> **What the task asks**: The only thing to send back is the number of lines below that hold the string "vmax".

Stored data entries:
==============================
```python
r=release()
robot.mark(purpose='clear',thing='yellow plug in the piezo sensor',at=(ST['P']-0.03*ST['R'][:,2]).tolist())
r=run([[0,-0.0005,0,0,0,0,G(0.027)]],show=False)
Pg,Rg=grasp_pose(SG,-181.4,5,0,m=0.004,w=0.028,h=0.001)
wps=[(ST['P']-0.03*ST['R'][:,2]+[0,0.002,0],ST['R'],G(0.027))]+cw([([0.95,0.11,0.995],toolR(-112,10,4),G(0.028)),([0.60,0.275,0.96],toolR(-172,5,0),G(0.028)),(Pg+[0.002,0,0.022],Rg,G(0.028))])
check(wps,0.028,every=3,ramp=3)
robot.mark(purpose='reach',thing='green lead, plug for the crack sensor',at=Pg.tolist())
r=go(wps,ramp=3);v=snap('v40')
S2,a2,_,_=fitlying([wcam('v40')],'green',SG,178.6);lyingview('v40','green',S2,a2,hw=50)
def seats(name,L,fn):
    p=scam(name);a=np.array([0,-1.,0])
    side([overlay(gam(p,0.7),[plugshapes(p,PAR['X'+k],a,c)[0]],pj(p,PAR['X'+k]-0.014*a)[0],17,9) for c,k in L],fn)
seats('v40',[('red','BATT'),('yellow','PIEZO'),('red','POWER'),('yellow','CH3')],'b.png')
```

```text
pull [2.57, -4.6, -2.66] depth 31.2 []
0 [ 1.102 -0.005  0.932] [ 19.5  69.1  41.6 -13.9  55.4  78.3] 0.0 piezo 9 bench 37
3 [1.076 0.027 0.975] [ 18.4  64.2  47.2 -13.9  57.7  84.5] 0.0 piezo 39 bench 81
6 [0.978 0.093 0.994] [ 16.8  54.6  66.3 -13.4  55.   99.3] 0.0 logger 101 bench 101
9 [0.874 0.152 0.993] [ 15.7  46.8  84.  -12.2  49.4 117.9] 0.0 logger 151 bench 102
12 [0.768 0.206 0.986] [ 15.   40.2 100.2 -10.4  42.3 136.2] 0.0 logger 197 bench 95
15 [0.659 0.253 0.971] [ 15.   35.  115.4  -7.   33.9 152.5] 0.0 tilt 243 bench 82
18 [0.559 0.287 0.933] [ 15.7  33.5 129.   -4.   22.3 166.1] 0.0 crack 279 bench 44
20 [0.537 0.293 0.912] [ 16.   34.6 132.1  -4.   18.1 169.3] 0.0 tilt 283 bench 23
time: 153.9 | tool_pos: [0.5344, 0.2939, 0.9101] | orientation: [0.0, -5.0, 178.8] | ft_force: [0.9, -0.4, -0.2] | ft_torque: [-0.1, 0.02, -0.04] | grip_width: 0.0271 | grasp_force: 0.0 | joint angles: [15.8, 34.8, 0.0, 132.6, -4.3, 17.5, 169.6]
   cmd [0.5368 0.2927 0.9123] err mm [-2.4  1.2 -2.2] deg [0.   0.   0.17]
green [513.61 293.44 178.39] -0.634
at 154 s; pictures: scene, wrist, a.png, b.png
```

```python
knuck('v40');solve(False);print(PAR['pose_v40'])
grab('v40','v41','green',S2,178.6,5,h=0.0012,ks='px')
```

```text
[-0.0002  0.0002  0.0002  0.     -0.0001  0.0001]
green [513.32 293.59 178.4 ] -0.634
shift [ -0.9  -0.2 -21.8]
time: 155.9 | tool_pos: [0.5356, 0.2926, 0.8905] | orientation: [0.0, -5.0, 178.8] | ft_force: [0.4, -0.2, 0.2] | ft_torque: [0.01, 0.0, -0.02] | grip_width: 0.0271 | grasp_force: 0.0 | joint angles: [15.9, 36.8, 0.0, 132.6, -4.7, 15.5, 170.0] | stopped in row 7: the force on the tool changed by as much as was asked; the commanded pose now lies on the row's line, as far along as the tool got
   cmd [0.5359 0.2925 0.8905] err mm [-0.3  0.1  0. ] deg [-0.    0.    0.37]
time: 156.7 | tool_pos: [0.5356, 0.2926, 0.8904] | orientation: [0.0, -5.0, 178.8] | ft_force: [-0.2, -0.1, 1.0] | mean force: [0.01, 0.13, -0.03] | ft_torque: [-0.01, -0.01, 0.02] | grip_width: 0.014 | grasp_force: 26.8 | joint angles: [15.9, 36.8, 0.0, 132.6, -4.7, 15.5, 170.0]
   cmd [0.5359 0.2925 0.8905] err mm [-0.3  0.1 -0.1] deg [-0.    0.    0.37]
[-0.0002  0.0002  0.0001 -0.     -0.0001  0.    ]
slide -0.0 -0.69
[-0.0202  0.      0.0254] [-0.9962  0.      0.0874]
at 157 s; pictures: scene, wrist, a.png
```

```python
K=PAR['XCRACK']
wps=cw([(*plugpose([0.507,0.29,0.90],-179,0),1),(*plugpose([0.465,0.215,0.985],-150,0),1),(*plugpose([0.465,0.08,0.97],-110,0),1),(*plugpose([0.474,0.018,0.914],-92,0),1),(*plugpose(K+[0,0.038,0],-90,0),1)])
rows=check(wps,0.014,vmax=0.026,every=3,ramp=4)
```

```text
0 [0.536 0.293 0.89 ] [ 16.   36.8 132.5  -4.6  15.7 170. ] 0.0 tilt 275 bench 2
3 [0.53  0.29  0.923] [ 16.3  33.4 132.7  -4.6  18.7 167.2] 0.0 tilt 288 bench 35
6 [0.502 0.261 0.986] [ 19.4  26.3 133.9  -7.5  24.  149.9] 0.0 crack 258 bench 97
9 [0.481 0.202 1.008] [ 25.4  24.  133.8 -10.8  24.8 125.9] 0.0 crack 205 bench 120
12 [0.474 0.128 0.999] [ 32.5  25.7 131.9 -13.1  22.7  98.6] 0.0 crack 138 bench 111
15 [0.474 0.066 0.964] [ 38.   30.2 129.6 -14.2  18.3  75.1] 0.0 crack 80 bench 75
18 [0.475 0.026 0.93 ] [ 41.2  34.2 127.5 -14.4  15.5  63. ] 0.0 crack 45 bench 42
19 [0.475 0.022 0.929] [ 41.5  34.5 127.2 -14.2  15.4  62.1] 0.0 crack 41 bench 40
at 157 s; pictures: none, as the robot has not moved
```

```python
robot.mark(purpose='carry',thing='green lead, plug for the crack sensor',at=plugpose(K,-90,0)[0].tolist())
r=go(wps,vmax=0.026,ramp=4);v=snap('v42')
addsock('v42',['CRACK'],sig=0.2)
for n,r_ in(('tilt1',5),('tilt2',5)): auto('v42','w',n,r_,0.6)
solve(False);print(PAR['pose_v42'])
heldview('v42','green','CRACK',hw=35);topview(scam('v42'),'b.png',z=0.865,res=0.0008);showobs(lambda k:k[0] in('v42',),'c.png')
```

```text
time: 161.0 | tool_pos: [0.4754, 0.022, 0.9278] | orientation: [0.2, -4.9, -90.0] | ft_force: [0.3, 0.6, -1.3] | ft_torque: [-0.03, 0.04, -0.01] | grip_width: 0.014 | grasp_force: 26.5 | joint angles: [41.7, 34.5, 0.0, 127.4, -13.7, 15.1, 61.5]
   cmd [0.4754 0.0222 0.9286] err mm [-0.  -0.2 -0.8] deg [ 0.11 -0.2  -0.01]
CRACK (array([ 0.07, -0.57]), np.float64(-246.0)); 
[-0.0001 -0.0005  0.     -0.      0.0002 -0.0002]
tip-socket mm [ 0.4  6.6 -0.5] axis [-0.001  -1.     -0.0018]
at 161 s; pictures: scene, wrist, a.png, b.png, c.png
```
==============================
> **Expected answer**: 2